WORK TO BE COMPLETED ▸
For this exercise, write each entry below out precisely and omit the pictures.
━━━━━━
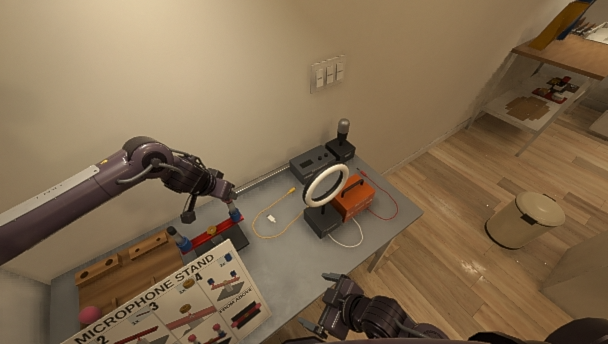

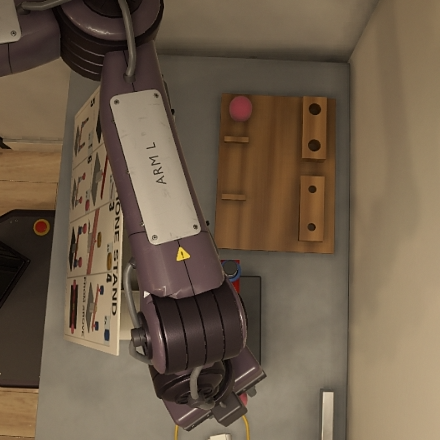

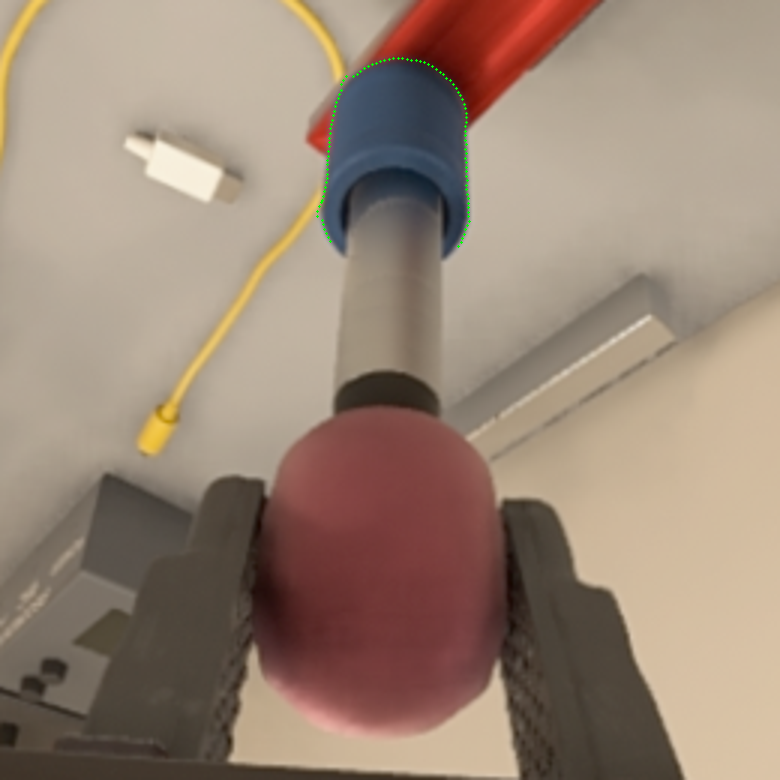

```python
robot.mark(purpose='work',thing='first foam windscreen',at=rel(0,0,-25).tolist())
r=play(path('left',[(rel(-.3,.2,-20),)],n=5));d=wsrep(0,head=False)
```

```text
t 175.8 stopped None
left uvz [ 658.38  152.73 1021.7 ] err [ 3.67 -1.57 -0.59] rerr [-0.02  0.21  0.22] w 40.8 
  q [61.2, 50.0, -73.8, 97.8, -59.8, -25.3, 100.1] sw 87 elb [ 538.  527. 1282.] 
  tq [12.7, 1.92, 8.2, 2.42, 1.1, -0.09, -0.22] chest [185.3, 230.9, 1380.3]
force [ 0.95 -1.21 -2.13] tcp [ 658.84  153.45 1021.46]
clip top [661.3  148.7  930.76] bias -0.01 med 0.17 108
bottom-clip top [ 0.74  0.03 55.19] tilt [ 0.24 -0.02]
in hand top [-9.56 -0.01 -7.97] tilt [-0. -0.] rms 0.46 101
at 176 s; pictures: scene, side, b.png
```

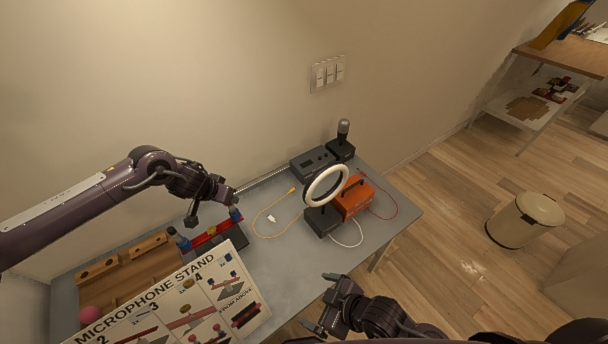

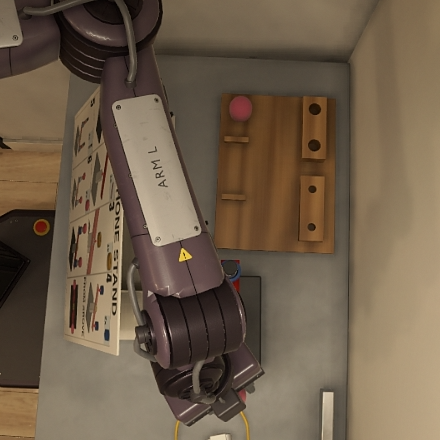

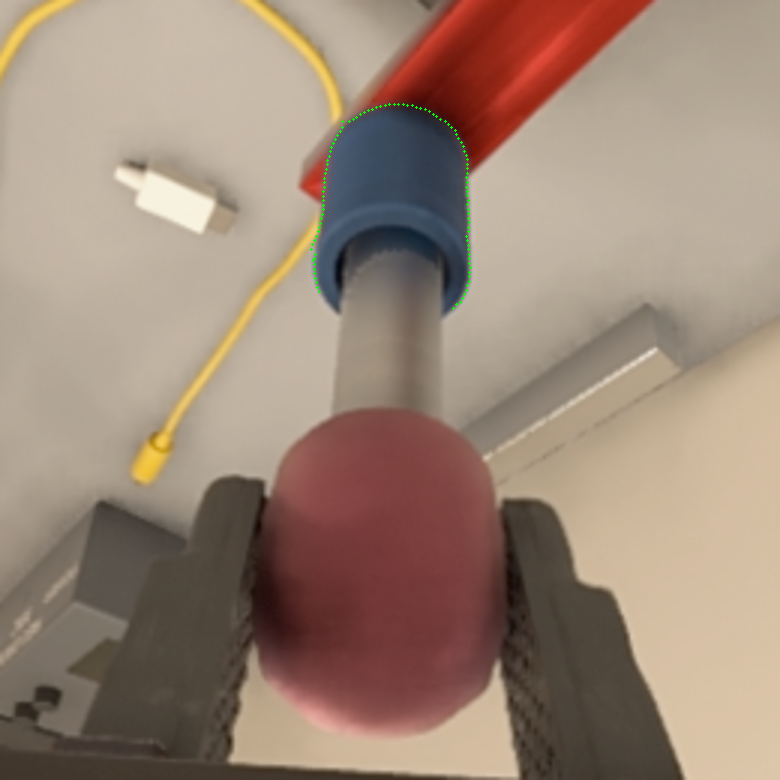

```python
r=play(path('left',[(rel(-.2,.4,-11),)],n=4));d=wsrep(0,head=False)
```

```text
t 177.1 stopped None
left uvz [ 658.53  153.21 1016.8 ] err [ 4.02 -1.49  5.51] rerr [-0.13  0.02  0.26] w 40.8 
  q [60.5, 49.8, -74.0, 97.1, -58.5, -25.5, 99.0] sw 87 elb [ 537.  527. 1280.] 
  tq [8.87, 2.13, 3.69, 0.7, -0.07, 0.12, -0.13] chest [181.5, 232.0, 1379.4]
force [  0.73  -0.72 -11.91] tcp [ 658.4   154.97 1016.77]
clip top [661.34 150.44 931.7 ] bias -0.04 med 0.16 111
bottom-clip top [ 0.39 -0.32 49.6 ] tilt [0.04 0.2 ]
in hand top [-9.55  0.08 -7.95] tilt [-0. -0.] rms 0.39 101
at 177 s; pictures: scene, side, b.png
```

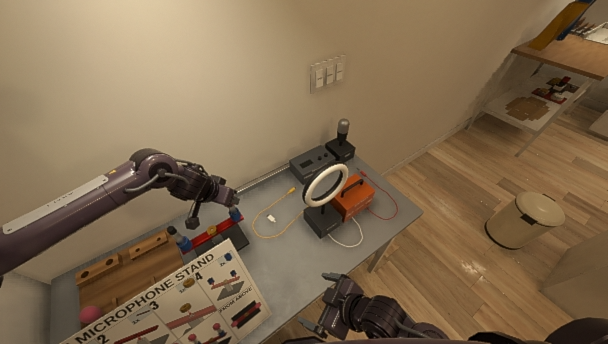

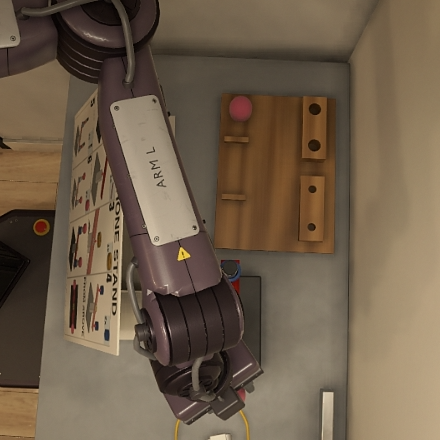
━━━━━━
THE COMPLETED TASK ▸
```python
robot.mark(purpose='work',thing='first foam windscreen',at=rel(0,0,-25).tolist())
r=play(path('left',[(rel(-.3,.2,-20),)],n=5));d=wsrep(0,head=False)
```

```text
t 175.8 stopped None
left uvz [ 658.38  152.73 1021.7 ] err [ 3.67 -1.57 -0.59] rerr [-0.02  0.21  0.22] w 40.8 
  q [61.2, 50.0, -73.8, 97.8, -59.8, -25.3, 100.1] sw 87 elb [ 538.  527. 1282.] 
  tq [12.7, 1.92, 8.2, 2.42, 1.1, -0.09, -0.22] chest [185.3, 230.9, 1380.3]
force [ 0.95 -1.21 -2.13] tcp [ 658.84  153.45 1021.46]
clip top [661.3  148.7  930.76] bias -0.01 med 0.17 108
bottom-clip top [ 0.74  0.03 55.19] tilt [ 0.24 -0.02]
in hand top [-9.56 -0.01 -7.97] tilt [-0. -0.] rms 0.46 101
at 176 s; pictures: scene, side, b.png
```




```python
r=play(path('left',[(rel(-.2,.4,-11),)],n=4));d=wsrep(0,head=False)
```

```text
t 177.1 stopped None
left uvz [ 658.53  153.21 1016.8 ] err [ 4.02 -1.49  5.51] rerr [-0.13  0.02  0.26] w 40.8 
  q [60.5, 49.8, -74.0, 97.1, -58.5, -25.5, 99.0] sw 87 elb [ 537.  527. 1280.] 
  tq [8.87, 2.13, 3.69, 0.7, -0.07, 0.12, -0.13] chest [181.5, 232.0, 1379.4]
force [  0.73  -0.72 -11.91] tcp [ 658.4   154.97 1016.77]
clip top [661.34 150.44 931.7 ] bias -0.04 med 0.16 111
bottom-clip top [ 0.39 -0.32 49.6 ] tilt [0.04 0.2 ]
in hand top [-9.55  0.08 -7.95] tilt [-0. -0.] rms 0.39 101
at 177 s; pictures: scene, side, b.png
```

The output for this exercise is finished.